La Légende des Colonnes Magiques de Florence

La Légende des Colonnes Magiques de Florence

Italie

Devant l’entrée orientale du Baptistère Saint-Jean à Florence se dressent deux colonnes de porphyre rouge, offertes par Pise en 1117. Selon la chronique pisane, ces colonnes étaient autrefois enchantées : elles agissaient comme des miroirs magiques où se reflétait le visage de tout voleur. Pour s’en débarrasser sans les offrir intactes, les Pisans les firent passer au feu — geste qui leur fit perdre leur pouvoir surnaturel. D’où le dicton moqueur : Fiorentini ciechi — « Florentins aveugles ».

Mais une légende plus mystérieuse circule dans les ruelles de Florence…

Jadis, ces colonnes étaient les baguettes magiques de la reine des fées et du chef des bons sorciers. Elles brillaient comme des miroirs divinatoires : en les frappant trois fois, on y lisait l’avenir ou les secrets cachés.

Non loin de là se dressait le Palazzo della Cavolaia, un palais maudit.
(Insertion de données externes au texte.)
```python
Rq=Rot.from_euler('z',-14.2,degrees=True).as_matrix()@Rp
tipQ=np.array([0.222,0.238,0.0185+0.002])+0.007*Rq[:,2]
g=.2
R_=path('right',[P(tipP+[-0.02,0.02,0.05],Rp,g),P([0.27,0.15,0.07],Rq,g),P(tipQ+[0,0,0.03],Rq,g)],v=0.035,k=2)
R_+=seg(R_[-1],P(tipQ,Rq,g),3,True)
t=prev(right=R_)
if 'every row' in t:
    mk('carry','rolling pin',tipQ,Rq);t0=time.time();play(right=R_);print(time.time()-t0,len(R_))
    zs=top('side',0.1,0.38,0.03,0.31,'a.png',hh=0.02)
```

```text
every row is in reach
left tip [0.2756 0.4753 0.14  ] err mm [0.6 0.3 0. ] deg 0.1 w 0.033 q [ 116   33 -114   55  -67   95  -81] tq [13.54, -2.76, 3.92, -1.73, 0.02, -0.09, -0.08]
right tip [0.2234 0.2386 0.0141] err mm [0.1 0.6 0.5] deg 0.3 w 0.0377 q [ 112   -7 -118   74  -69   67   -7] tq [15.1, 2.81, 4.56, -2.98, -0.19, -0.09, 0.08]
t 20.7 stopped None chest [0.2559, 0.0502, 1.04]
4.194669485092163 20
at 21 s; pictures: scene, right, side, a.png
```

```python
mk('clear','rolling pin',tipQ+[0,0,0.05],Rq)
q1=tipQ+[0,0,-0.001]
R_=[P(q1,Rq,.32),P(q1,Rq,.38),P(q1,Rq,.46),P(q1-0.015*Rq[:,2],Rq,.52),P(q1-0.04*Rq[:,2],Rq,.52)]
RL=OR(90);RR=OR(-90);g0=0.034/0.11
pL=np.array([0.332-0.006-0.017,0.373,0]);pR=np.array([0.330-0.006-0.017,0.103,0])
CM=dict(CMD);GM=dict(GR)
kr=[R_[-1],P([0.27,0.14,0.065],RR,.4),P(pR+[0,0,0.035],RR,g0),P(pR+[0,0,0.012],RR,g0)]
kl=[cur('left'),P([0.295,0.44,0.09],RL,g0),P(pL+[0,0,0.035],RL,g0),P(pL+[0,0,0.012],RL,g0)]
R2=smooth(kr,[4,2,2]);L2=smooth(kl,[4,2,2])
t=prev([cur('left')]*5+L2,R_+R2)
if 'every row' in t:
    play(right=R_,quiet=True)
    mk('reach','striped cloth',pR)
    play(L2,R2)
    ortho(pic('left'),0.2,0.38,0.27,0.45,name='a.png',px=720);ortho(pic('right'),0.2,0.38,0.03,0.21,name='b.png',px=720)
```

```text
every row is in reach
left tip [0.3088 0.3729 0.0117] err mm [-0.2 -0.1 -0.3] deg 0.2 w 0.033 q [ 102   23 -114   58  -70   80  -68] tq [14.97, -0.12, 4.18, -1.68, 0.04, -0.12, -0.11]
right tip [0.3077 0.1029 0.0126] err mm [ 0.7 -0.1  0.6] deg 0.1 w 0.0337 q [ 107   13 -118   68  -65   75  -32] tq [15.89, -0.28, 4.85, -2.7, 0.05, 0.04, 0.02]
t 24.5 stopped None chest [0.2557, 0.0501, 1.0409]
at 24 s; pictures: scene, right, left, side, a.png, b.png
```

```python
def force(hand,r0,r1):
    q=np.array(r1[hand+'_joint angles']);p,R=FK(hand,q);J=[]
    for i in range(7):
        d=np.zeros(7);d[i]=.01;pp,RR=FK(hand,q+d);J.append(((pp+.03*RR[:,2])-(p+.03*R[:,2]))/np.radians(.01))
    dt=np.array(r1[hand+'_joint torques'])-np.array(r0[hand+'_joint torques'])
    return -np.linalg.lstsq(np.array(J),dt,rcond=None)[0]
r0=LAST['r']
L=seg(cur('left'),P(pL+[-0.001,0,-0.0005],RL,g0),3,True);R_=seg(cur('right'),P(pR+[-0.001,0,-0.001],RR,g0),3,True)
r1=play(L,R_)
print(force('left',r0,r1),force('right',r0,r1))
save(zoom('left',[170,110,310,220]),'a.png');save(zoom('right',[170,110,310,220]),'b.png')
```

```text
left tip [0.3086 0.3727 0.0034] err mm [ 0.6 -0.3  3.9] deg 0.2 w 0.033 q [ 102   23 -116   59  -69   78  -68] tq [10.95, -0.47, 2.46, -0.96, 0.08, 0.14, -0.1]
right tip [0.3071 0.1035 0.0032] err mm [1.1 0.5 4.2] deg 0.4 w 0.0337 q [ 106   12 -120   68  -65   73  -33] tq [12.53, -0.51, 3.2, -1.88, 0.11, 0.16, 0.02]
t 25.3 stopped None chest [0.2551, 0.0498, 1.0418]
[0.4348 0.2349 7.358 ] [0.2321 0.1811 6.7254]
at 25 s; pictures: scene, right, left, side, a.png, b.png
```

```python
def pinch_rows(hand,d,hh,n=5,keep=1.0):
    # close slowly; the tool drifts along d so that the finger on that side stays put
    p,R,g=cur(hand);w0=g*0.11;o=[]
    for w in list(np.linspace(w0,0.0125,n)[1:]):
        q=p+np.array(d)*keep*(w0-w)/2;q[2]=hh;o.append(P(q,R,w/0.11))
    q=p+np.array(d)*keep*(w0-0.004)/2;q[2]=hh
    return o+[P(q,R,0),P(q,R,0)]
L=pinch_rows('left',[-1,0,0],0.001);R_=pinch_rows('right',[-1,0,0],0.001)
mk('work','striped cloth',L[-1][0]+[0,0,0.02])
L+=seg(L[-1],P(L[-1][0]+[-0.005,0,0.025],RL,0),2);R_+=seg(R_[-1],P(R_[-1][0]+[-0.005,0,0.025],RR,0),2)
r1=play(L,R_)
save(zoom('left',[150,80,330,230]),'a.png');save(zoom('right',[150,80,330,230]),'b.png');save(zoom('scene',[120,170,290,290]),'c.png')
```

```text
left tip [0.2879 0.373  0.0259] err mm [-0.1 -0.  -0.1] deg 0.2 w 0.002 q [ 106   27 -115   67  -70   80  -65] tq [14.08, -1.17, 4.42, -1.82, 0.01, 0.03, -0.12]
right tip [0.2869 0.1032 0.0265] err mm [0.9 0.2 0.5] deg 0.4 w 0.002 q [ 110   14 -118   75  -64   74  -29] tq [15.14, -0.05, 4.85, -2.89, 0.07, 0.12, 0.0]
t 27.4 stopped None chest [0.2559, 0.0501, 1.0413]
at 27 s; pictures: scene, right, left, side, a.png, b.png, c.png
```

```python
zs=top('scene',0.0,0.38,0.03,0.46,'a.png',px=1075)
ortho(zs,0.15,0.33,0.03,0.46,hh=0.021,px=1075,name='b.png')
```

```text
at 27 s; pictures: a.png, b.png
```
Son propriétaire, un sorcier mort sans héritier, avait jeté un sort cruel : quiconque entrait ne pouvait en ressortir. L’édifice tournait imperceptiblement sur lui-même, piégeant les invités dans des oubliettes où ils mouraient de faim. Seule une modeste jardinière, surnommée La Cavolaia pour ses choux, soupçonnait le mystère — mais un chat noir, incarnation du sorcier défunt, la réduisait au silence chaque fois qu’elle tentait de parler.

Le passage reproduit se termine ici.